La Serbie met en garde contre les prochaines mesures pour les élections du 3 avril

Le chef du Bureau pour le Kosovo au gouvernement serbe, Petar Petkov, a déclaré lundi que les autorités du Kosovo veulent empêcher les Serbes du Kosovo de voter le 3 avril aux élections législatives et présidentielles de Serbie. Petkovic l'a nommée “dénie” et <x2-magimation” Premier ministre du Kosovo Albin La déclaration de Kurti qu'il a la bonne volonté [...]
Petkov l'a nommée “comme” et <x2 presspoint” La déclaration du Premier ministre du Kosovo, Albin Kurti, selon laquelle il y a une bonne volonté de tenir les élections serbes au Kosovo.
Selon le communiqué publié par son bureau, la position de la République de Serbie et de ses organes d'État concernant la nouvelle situation sera annoncée demain (22 mars), après la session du Conseil national de sécurité, où elle sera également fixée pour les prochaines étapes”.
Officiel “Belgrade attend des pays quints qu'ils prennent clairement et sans équivoque position pour le chantage et le sabotage de Pristina, ainsi que pour avoir violé les droits fondamentaux, civils et démocratiques des Serbes du Kosovo”, dit-on dans le communiqué.
Le 21 mars, les autorités du Kosovo ont indiqué que la Serbie n'avait pas demandé directement la tenue de ces élections sur le territoire du Kosovo.
Le 14 mars, Mimoza Kusari a terminé avec Lila, chef du Groupe parlementaire du parti au pouvoir au Kosovo, le Mouvement Vetevendosje a déclaré que Belgrade s'est tourné vers les institutions internationales pour la possibilité de tenir des élections au Kosovo, mais, comme il l'a dit, les autorités souveraines au Kosovo sont le gouvernement du Kosovo et les institutions du Kosovo.

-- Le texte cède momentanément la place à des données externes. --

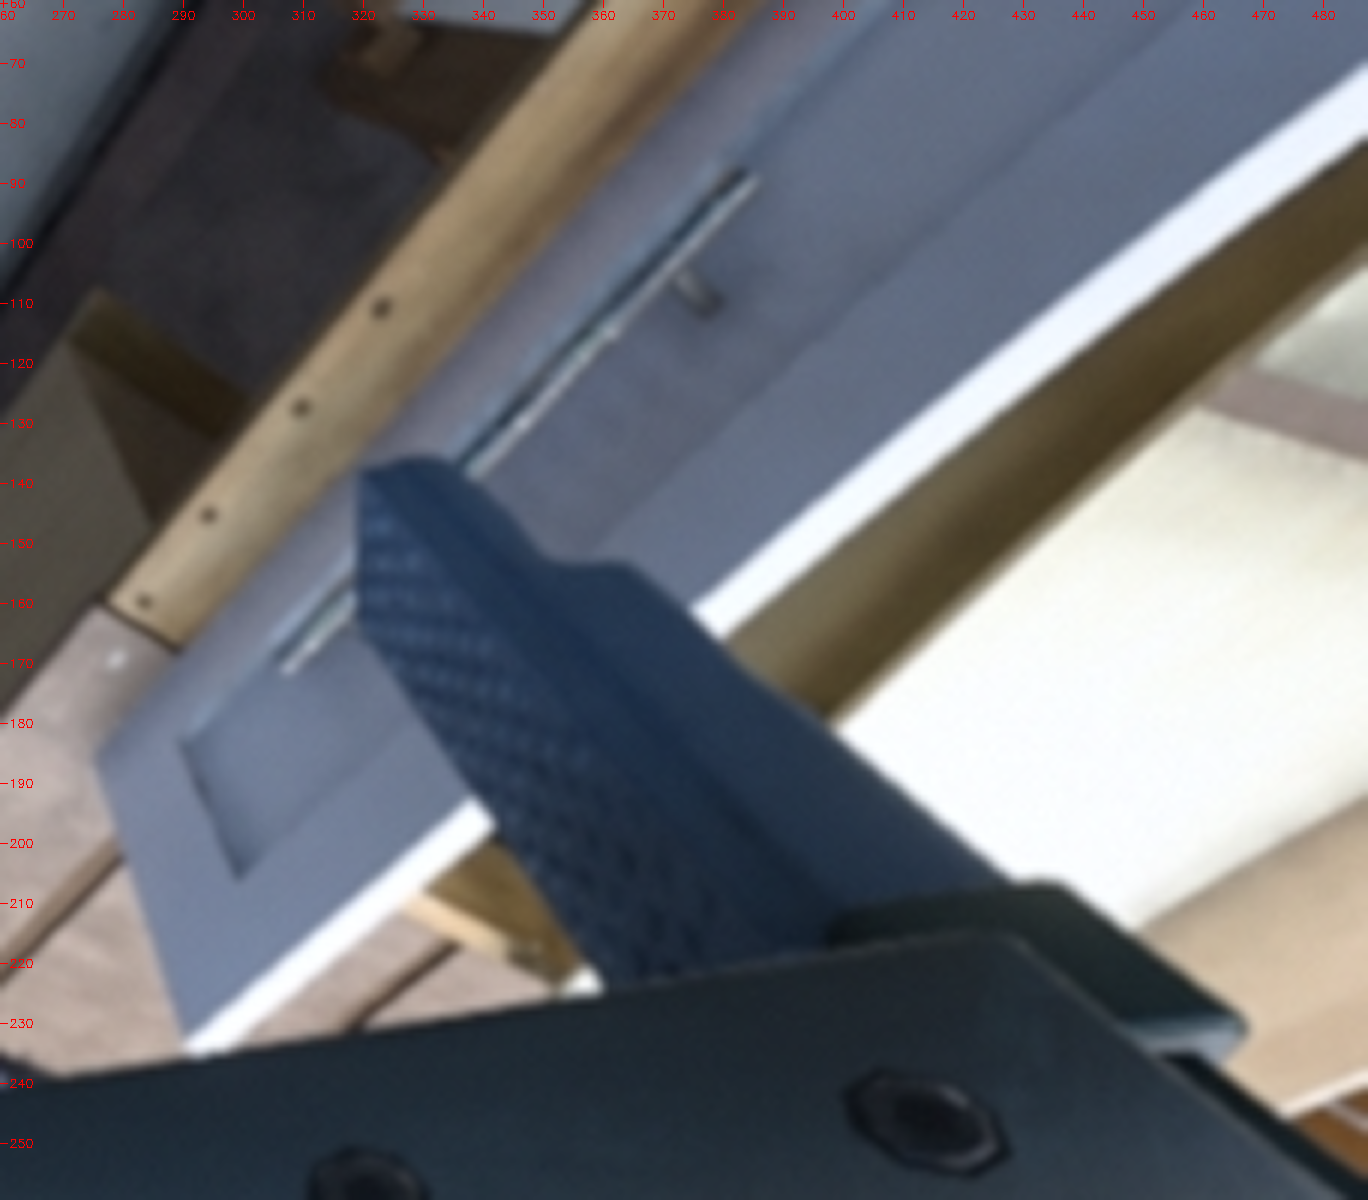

Entre-temps, le Premier ministre du Kosovo, Albin Kurti, a déclaré la semaine dernière qu'il était en contact avec les États du Quint pour trouver une solution pour les Serbes du Kosovo qui souhaitent voter à cette élection. Le chef de l'exécutif du Kosovo a déclaré qu'il visait à ce que les droits des Serbes ne soient pas violés, mais à ce qu'ils ne violent pas la citoyenneté du Kosovo.
Au début de cette année, les institutions du Kosovo n'ont autorisé les Serbes du Kosovo à voter pour un référendum constitutionnel sur la Serbie que par l'intermédiaire du Bureau d'interconnexion de la Serbie et du poste.
Auparavant, il y avait une pratique au Kosovo, où la mission de l'Organisation pour la sécurité et la coopération du Kosovo en Europe (OSBE) a recueilli les voix des citoyens serbes, puis ils ont été envoyés à Rashka et Vranje deux villes frontalières serbes pour compter.
Cette pratique est en vigueur depuis 2017, et les autorités du Kosovo l'ont autorisée.
De l'OSCE, ils ont dit à Radio Free Europe qu'ils étaient prêts à recueillir des voix pour les élections du 3 avril, mais avec le consentement de toutes les institutions concernées.